Du fait de leur ancrage territorial et de leur autonomie, nos acheteurs sont devenus de véritables ambassadeurs de chacune de leur région dans tout le réseau. Ce qui est déjà vrai chez Système U, dans pas mal d’Intermarché, et même à l’initiative de plusieurs directeurs de certains Auchan ou de Carrefour…est devenu chez nous une véritable politique. Résultat, nous sommes devenus aussi les premiers distributeurs de produits de terroir, d’AOC, et de labels (à peu près 20 % du marché).
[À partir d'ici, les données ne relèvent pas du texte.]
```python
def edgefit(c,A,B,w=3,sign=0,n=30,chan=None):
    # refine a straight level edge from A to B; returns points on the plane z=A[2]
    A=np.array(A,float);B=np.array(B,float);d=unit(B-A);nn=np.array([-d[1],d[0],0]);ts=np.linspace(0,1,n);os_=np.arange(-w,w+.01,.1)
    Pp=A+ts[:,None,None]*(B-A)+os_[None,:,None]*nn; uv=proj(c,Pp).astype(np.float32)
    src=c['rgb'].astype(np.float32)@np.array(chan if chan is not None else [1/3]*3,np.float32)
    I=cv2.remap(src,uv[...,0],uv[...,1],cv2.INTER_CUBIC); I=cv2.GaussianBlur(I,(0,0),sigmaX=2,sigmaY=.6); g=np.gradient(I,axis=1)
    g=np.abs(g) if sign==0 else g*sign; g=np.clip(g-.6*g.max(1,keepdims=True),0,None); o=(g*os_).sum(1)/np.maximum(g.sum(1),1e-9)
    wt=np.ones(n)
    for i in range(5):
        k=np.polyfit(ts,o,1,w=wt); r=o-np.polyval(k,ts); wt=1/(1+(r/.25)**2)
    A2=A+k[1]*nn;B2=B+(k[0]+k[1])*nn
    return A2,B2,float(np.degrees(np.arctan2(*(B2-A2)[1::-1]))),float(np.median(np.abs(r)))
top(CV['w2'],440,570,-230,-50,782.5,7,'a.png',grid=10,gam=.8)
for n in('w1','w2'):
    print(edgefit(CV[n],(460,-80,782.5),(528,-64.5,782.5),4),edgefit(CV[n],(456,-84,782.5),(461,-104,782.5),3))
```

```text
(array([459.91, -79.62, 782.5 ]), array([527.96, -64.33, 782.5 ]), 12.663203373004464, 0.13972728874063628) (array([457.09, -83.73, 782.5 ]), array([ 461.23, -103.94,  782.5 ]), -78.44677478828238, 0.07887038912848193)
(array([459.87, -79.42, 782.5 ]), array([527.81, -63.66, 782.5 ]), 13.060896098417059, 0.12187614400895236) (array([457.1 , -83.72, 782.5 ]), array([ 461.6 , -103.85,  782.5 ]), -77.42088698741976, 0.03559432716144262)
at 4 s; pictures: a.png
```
Du coup, vous comprenez la logique de commercialisation des produits équitables. Elle est la continuité de cette politique qui consiste, certes, à vendre des premiers prix pour contrer le HD, mais à favoriser, dans nos linéaires, les produits à valeur ajoutée (signe de qualité, engagement bio ou agriculture raisonnée, label Max Havelaar) dont dépend largement l’accroissement du revenu des producteurs.
Voilà, à la louche, ma réponse. Vous pouvez n’y voir qu’un argument publicitaire. C’est une posture facile. Moi, j’accepte la critique, mais je m’engage, ici, sur la continuité de cet objectif.
Vous avez raison bruno. Aussi le débat n’est-il pas celui de la numérisation, ni même celui de la disponibilité. C’est celui du classement des informations, des priorités d’accès, et des critères de sélection des moteurs de recherche.
Je ne doute pas que Google puisse répondre à cette attente. La balle est dans le camp des bibliothèques publiques européennes. Quel est leur cahier des charges, quel mode de lecture voudraient-elles mettre en place ? Et puis, il y a la question des droits ! Il ne suffit pas de balayer de la main la proposition de l’Américain. Il s’agit soi-même de savoir ce que l’on veut.
La France n'est malheureusement pas democratique dans le cadre de l'acces des livres au grand public.
Ainsi Jean-Noël Jeanneney, Président de la BN, est l'un des gardiens qui empeche les Francais en general de recevoir dans leurs bibliotheques des livres qui sont juges par les gens de Jean Noel Jeanneney comme trop fragile pour voyager...
Ils n'offrent bien sur aucunes solutions.
Cela ne les empeche pas d'etre oppose un systeme qui offre une reponse au refus de communication d'ouvrages d'une bibliotheque a l'autre.
Bien sur si vous etes un "UNIVERSITAIRE", alors la pas de probleme.
Par contre si vous etes chef de rayon chez Leclerc (par exemple), essayez de demander par exemple le livre de Moreau de St Mery sur St Domingue a votre bibliotheque locale...
De mon cote de l'atlantique par l'intermediere du pret "inter-library" il m'est possible de recevoir gratuitement pour consultation chez moi pendant 2 semaines des ouvrages originaux tel que Le commerce Rochelais au 18 eme siecle par Emile Garnault. Ouvrages publies avant 1900 et dans un des 5 livres recus, il y avait meme une lettre originale d'Emile Garnault.
C'est Jean Jaures je crois qui disait que la force d'un pays etait basee sur la sante et l'education.
En France nous avons la securite sociale, aux USA nous avons l'acces direct au savoir.
Je suis etonne donc de decouvrir une telle opposition en France a l'acces democratique par la majorite aux documents et livres qui sont preserves dans les bibliotheques avec l'argent du contribuable.
Il semble bien que trop de privileges soient accordes a des gens qui ont des tetes trop remplies plutot que bien remplies.
C'est vrai meme pour les bandes dessinees...
Non Ralph, pas d’accord avec vous. Jean-Noël Jeanneney veut, au contraire, nourrir l’internet d’une information maximale et autoriser l’accès aux fonds des bibliothèques nationales. Ce qu’il remet en cause, c’est le cahier des charges des moteurs de recherche. Chercher une œuvre de Balzac et tomber en 1ère page sur une société de publicité…voilà ce qu’il voudrait éviter. De son attitude est né un dialogue plus fructueux avec Google. Il fallait passer par là. Mais l’objectif est bien celui que vous défendez au final.